В. ПАСТУХОВ: Значит, это нам сигнал, что вот как бы…
А. ВЕНЕДИКТОВ: Мы с вами люди близорукие во всех смыслах этого слова. Поэтому знать не знаем.
В. ПАСТУХОВ: Мы не поняли, да?
А. ВЕНЕДИКТОВ: Да, минус 9 и прочее. Поэтому будьте любезны, доставьте, пожалуйста, лайки. И я хочу вам вот что сказать и объявить. Тоже мини-вопрос вам. Тут Катя Гордеева взяла интервью у Владимира Борисовича и уже выложила его. Поэтому вы набираете в Ютюбе в поиске, кто не знает, у кого Катя не заложена, «Скажи Гордеевой», так называется ее канал амбициозный, и вы радостным образом идете и смотрите три часа Пастухова. Колоссально.
В. ПАСТУХОВ: Это самое длинное мое интервью в мире до сих пор.
А. ВЕНЕДИКТОВ: Если вы хотите понять, кто такой Пастухов на самом деле, Катя нам маски срывает, старается во всяком случае, вы доставьте себе удовольствие, выделите себе три часа, пожалуйста, и вы там узнаете про него много. Я, например, мало чего знал, хотя много чего знал, но мало чего знал по делу Магнитского, о чем вы там говорите очень подробно, на самом деле. Про «Невзлингейт» позицию. Я специально здесь не спрашиваю. Говорят: «Не надо. Уже затрахали вашим этим самым “Невзлингейтом”, ФБК». Вот там, туда, пожалуйста, к Катя, кого не устраивает. Поэтому не забудьте обязательно зайти и посмотреть интервью Владимира Борисовича. Там уже много народу посмотрело. Но я думаю, не все, которые здесь. Это раз.
Вторая история, которую я хочу вам объявить. Я вам напомню, что у нас вышел новый номер «Дилетанта», я вам пришлю, Владимир Борисович, который посвящен Алжирской войне и ее последствиям. Я вам должен сказать, что я прочитал стенограмму заседания парламента Национального собрания 1999 года, через 35 лет после войны, на котором был принят закон, что войну надо называть войной.

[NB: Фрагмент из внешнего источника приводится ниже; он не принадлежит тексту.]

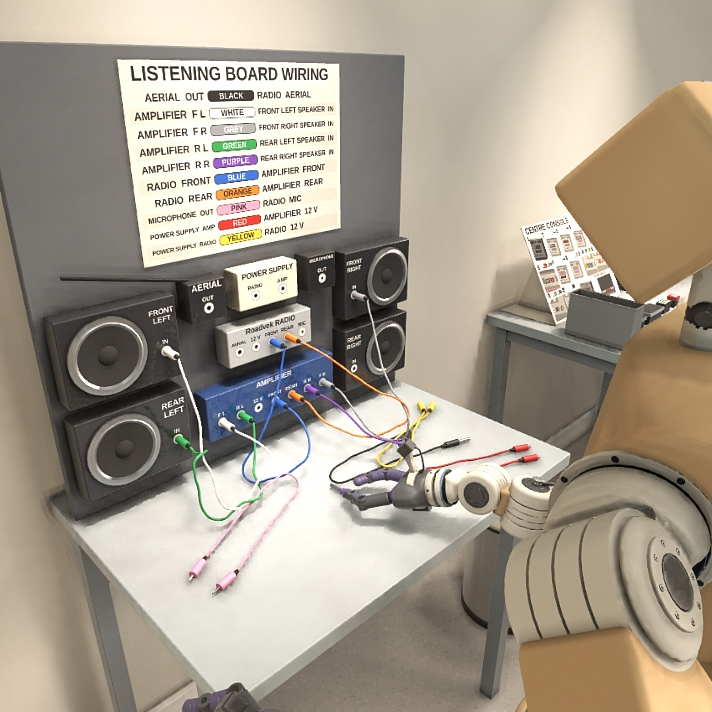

Потому что до того она называлась специальной военной операцией, наведением конституционного порядка, а в школьных учебниках писали «это событие». 35 лет после окончания. И там идут дебаты.
И вот в нашем номере «Дилетанта», который на Diletant.shop. Посмотрите. Этот номер посвящен Алжирской войне и ее последствиям, которые продолжаются. Прошло уже сколько лет. Да, 52, если не 62. Оно продолжается и продолжается.

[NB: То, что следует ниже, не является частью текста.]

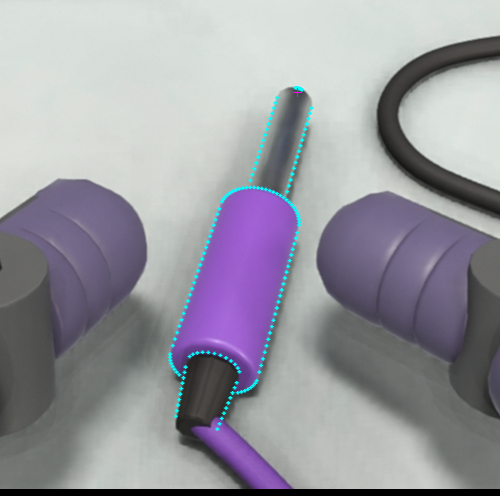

И, наконец, последнее. Ну, конечно, у нас стоит и книга Нины Львовны Хрущевой еще. Вышел 14-й номер «Горби», где есть отрывочки из дневников президента Рейгана по этому вопросу. Но вот завтра я еще выставлю, я уже выставил, но принесу в студию, если вы не успеете купить, у меня есть книги с автографами Николая Крючкова и Леонида Утесова. Автографы. Так что если вам нужно срочно сделать какой-то подарок дорогим вам людям, если вы не успеете до завтрашнего утра, когда я приду, я это принесу в студию и там продам. Спасибо большое, Владимир Борисович.
В. ПАСТУХОВ: Алексей Алексеевич, спасибо большое.

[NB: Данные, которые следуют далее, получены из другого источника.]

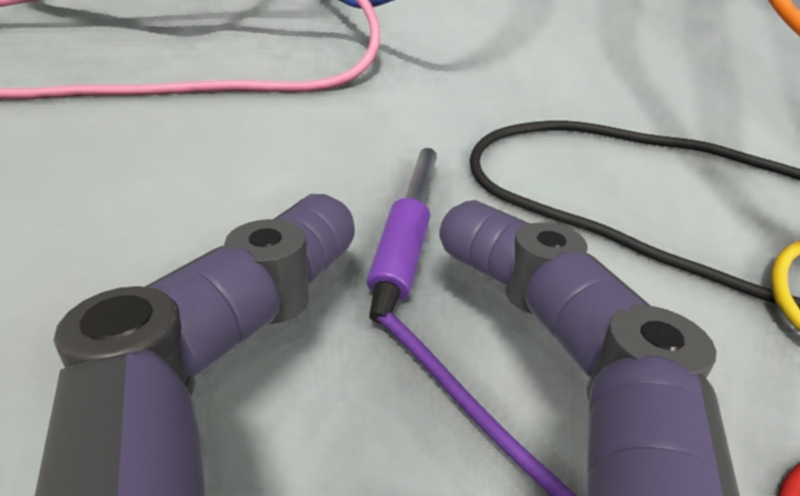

А. ВЕНЕДИКТОВ: И счастливо. Будем через раз. У нас, наверное, уйдет на историю президентских выборов, вообще выборов в США через раз. А на следующей неделе мы к этому будем готовиться, мыть шею и все прочее.
В. ПАСТУХОВ: Да. Шею точно мыть придется.
А. ВЕНЕДИКТОВ: Да, шею, я боюсь, всему миру. Поэтому помните, что расход воды во всем мире пресной – большое дело. Всем пока. Спасибо большое. Лайки не забывайте ставить.
В. ПАСТУХОВ: Спасибо большое. Всего доброго.